The Correct Answer and Explanation is:
The correct answer is B) researchers should not assume that an innate attraction to face-like stimuli is necessarily an adaptation related to social protections or parental care.
This choice provides the most logical and scientifically sound conclusion to the information presented in the passage. The text establishes a correlation: social animals with parental care, such as humans and chickens, exhibit an innate preference for face-like patterns from birth. The experiment with newborn infants and hatchlings supports the idea that this preference is inborn rather than learned.
However, the passage does not provide enough evidence to prove that this innate trait evolved specifically as an adaptation for social interaction or receiving parental care. While this is a plausible hypothesis, the study described only shows that the preference exists. It doesn’t eliminate other possibilities. For example, the attraction to this specific pattern of dots could be a byproduct of how the visual cortex is fundamentally wired, a more general perceptual bias that is not exclusively linked to sociality.

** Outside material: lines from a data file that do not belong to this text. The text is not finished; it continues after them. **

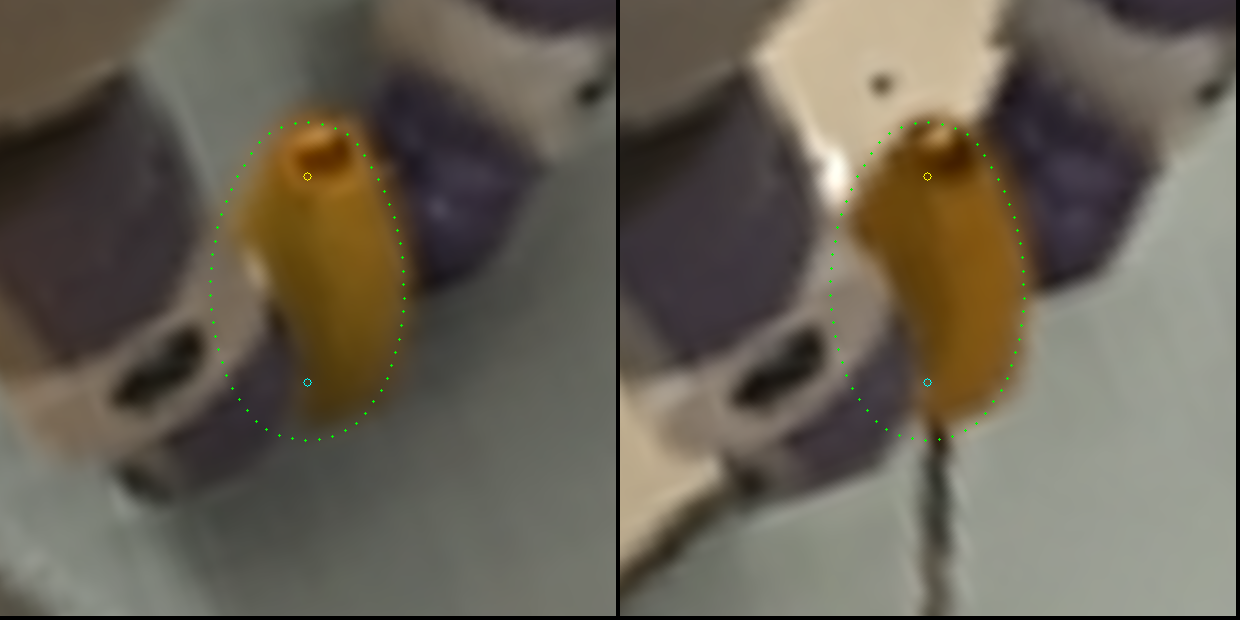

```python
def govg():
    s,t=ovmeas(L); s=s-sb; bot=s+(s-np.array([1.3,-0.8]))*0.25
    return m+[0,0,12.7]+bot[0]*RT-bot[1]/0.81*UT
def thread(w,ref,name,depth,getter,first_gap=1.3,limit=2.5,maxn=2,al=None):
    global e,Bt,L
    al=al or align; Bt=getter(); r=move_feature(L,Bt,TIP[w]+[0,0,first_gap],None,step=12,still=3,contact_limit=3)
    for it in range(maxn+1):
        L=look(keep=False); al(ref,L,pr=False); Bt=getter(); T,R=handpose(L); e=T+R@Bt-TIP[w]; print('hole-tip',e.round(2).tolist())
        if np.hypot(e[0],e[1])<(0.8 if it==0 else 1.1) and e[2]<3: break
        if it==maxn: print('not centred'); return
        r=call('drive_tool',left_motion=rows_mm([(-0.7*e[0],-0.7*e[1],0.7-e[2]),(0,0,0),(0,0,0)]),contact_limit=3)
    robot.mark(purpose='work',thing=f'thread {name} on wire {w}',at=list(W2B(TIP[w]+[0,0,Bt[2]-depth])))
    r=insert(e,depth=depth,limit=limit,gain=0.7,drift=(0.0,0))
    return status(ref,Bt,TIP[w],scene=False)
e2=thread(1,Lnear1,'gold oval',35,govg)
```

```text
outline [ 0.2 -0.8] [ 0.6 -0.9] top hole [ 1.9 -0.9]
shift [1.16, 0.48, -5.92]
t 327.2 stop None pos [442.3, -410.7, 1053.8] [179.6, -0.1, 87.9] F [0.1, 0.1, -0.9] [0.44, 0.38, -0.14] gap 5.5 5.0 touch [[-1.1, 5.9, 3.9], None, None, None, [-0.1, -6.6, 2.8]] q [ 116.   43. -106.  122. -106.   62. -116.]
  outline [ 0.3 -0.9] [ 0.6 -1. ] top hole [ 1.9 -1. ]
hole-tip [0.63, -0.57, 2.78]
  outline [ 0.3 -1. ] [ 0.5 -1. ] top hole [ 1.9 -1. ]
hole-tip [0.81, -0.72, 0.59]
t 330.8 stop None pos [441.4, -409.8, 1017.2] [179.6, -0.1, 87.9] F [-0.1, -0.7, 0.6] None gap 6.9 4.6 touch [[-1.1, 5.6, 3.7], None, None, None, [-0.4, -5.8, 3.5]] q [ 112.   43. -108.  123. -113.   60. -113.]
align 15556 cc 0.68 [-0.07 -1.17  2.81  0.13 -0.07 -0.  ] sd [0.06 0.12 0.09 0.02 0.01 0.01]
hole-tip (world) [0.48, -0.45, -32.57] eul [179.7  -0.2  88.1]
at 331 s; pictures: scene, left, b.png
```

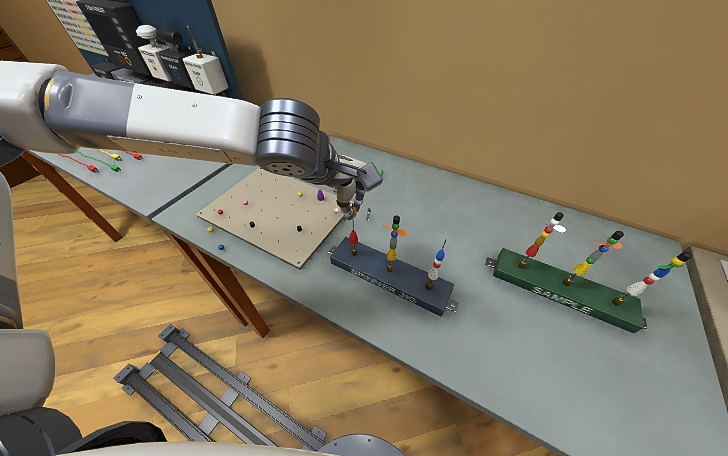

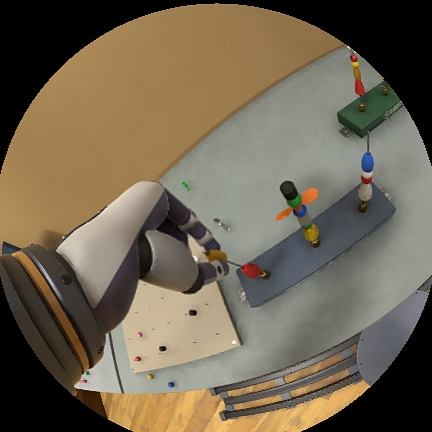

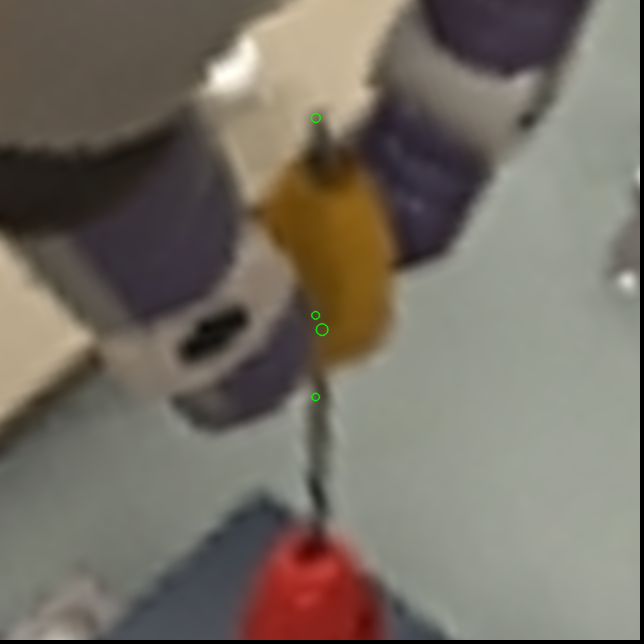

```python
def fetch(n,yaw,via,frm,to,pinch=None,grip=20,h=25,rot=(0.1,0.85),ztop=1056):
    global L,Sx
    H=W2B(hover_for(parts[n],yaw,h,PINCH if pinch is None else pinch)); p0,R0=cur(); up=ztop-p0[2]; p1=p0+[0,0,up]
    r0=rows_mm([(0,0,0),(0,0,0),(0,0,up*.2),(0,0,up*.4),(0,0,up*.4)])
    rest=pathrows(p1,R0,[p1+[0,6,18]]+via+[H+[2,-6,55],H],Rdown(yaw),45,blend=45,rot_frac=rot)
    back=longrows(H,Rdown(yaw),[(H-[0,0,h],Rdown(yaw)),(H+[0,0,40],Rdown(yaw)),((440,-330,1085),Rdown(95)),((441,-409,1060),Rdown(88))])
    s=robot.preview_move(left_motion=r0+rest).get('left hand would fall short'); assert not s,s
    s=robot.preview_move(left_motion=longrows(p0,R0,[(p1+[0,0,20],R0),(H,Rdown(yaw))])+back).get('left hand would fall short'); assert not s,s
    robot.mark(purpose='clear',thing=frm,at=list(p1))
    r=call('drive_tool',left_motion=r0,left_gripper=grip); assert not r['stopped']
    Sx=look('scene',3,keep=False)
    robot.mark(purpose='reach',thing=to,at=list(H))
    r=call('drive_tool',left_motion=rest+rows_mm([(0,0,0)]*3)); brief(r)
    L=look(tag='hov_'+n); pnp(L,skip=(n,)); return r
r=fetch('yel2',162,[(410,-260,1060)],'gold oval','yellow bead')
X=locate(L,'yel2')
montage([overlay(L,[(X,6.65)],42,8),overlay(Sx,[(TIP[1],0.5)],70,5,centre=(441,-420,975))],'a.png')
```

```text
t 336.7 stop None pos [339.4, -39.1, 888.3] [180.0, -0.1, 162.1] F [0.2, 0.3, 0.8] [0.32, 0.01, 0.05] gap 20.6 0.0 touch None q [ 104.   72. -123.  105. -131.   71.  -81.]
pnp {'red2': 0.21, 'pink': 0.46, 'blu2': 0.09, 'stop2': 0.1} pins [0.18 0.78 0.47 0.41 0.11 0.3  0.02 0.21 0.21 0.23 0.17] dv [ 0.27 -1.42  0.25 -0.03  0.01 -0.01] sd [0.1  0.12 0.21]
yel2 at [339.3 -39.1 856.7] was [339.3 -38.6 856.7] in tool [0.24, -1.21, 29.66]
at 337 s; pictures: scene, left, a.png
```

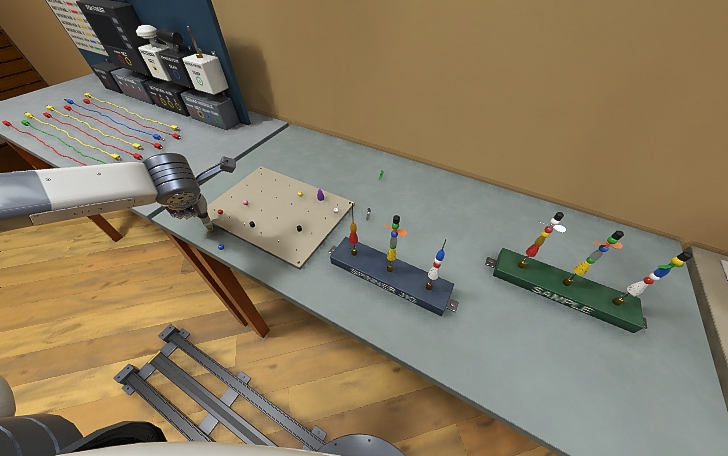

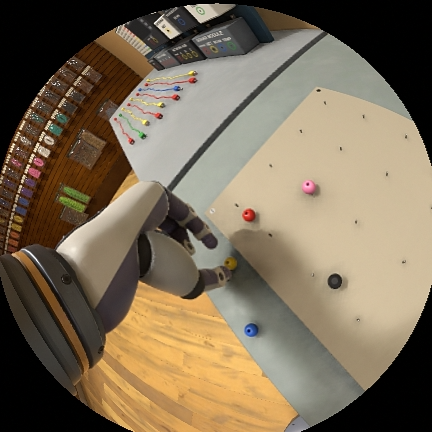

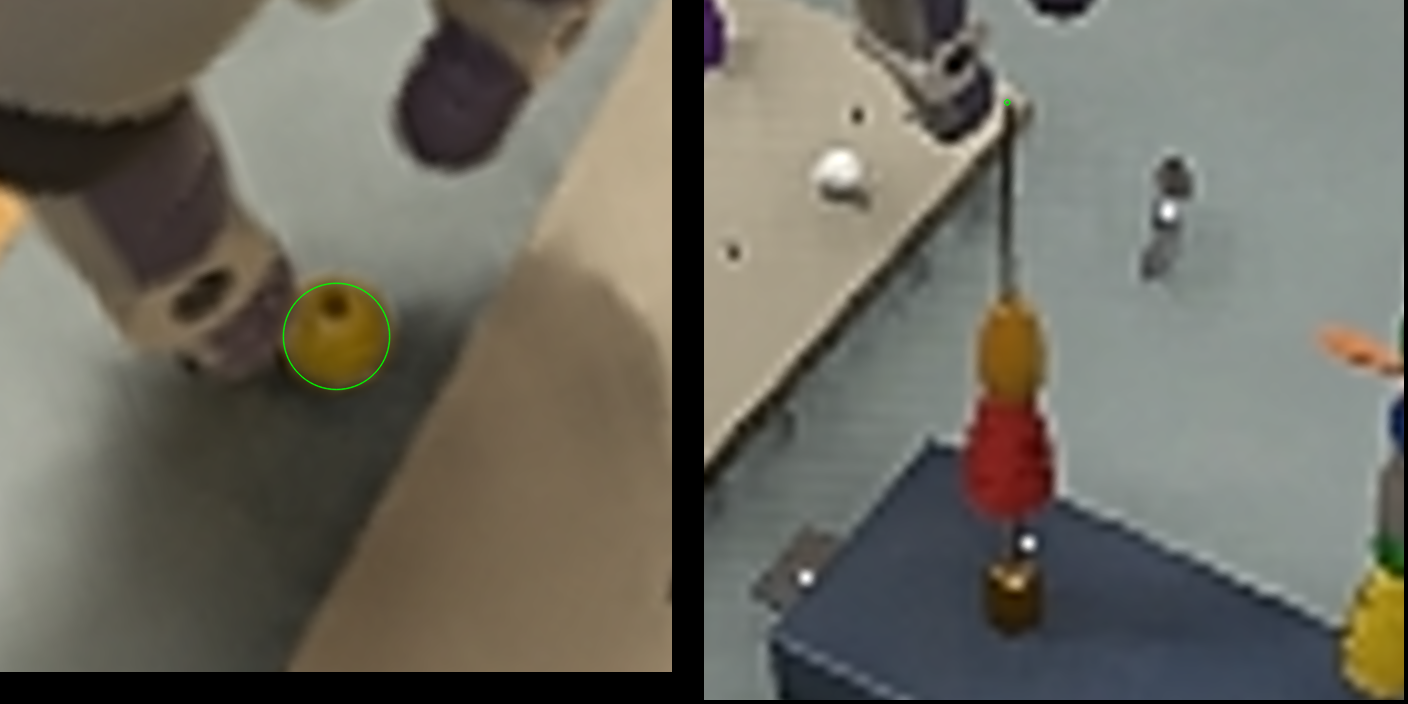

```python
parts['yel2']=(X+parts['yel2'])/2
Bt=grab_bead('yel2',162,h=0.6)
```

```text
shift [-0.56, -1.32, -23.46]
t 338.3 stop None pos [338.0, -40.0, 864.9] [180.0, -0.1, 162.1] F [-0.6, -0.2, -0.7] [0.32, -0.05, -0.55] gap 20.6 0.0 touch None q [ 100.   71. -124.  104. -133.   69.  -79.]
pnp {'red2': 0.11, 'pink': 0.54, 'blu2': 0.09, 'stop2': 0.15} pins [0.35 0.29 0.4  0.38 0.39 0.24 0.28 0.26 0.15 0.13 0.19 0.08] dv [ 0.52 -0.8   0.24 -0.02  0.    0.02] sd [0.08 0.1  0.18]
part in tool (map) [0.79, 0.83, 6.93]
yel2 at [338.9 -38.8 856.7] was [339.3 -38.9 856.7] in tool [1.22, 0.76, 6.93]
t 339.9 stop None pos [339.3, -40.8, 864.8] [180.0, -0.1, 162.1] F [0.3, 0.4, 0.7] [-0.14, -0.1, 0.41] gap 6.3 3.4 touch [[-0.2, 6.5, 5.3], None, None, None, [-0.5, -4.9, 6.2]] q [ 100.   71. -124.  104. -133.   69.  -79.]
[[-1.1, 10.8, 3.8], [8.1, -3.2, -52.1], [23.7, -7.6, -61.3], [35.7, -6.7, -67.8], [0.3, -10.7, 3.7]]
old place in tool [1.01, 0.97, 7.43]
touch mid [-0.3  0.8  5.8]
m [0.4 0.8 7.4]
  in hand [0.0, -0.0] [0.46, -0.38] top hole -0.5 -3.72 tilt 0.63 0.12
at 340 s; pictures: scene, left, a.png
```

Choice B correctly captures this scientific nuance. It cautions against jumping to a firm conclusion about the evolutionary purpose of the behavior based solely on the observed correlation. It suggests that while the link is interesting, one cannot definitively assume the attraction is an adaptation for social reasons without more direct proof.
The other options are incorrect. Choice A introduces a comparison to asocial species, which are not mentioned in the text. Choices C and D directly contradict the passage’s central point that the attraction is “innate” by suggesting it is “learned.” Therefore, choice B is the only conclusion that logically follows from the evidence provided while acknowledging the limitations of the research.